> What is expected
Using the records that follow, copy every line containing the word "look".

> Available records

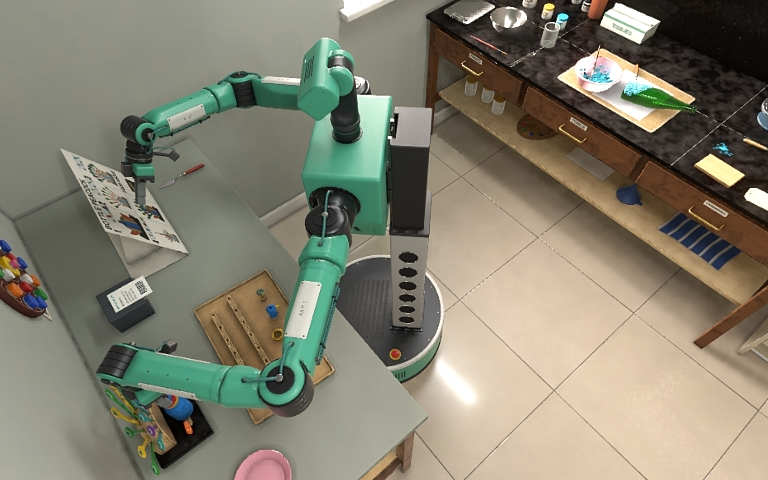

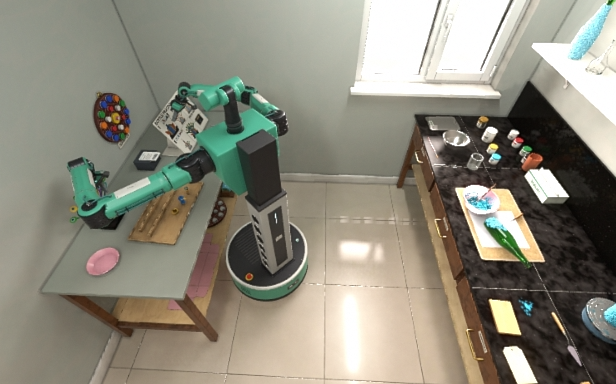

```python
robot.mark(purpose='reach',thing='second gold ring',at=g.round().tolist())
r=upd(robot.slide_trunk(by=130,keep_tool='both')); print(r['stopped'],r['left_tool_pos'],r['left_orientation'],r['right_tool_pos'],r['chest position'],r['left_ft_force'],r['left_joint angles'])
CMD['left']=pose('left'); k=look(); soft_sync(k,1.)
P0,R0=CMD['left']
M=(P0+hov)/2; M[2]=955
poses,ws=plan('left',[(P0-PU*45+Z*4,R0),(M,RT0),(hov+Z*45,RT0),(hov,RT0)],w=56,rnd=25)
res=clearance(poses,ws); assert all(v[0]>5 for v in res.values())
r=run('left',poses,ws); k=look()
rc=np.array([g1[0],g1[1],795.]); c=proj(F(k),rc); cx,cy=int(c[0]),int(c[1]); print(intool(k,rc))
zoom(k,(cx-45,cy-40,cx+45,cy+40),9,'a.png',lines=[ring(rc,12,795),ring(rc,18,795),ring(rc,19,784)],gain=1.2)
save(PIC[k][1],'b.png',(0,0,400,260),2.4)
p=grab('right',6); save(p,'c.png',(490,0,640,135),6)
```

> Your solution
CMD['left']=pose('left'); k=look(); soft_sync(k,1.)
r=run('left',poses,ws); k=look()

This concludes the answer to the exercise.